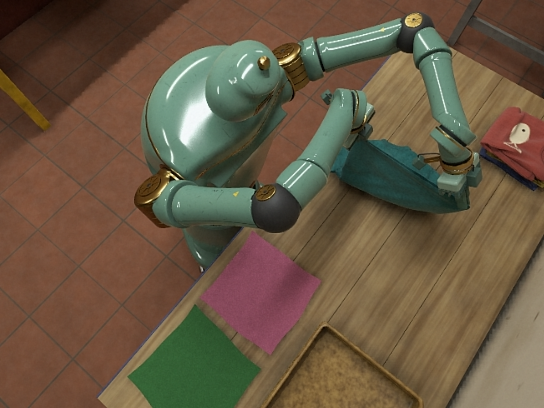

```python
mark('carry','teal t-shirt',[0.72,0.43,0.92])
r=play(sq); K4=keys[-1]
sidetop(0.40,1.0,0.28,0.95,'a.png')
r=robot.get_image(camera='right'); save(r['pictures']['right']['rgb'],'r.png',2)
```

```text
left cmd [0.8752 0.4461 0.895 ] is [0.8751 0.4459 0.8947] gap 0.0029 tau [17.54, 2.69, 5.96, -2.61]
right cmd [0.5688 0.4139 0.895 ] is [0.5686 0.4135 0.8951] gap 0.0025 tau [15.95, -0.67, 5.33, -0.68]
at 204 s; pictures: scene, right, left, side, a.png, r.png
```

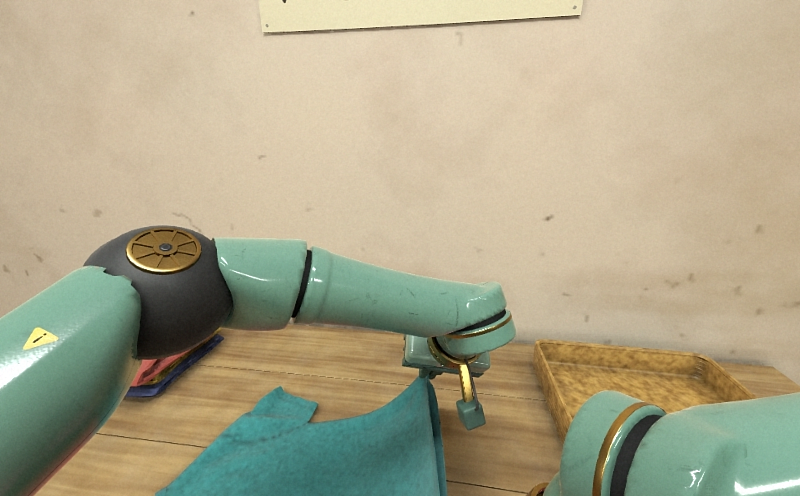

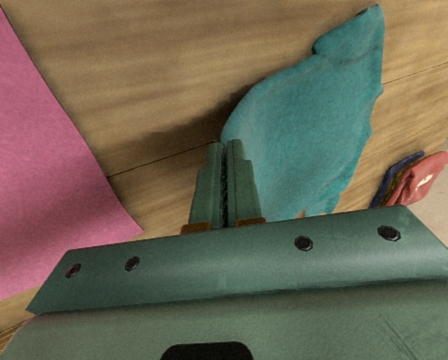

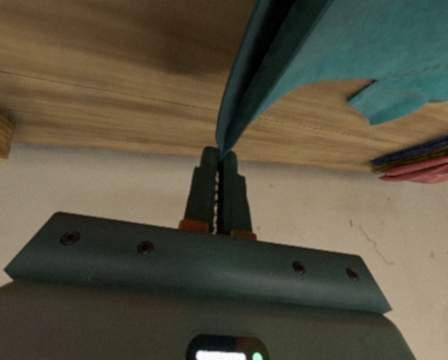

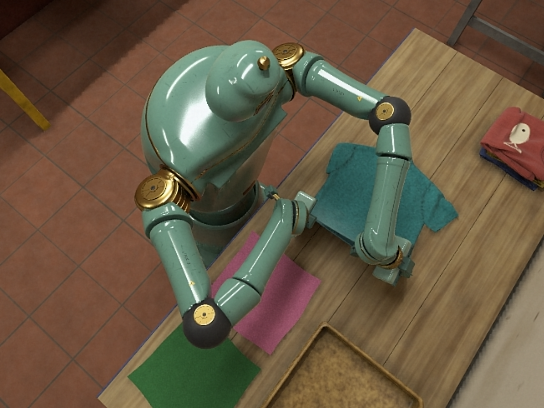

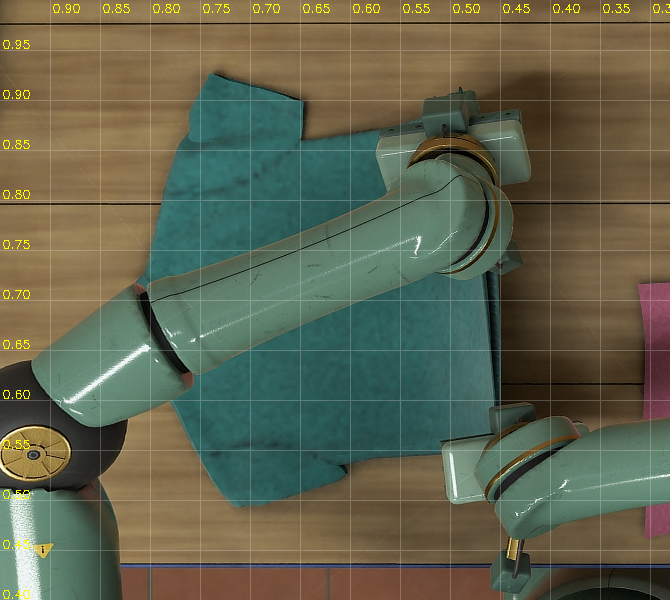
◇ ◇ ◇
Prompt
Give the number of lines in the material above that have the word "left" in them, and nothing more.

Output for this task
2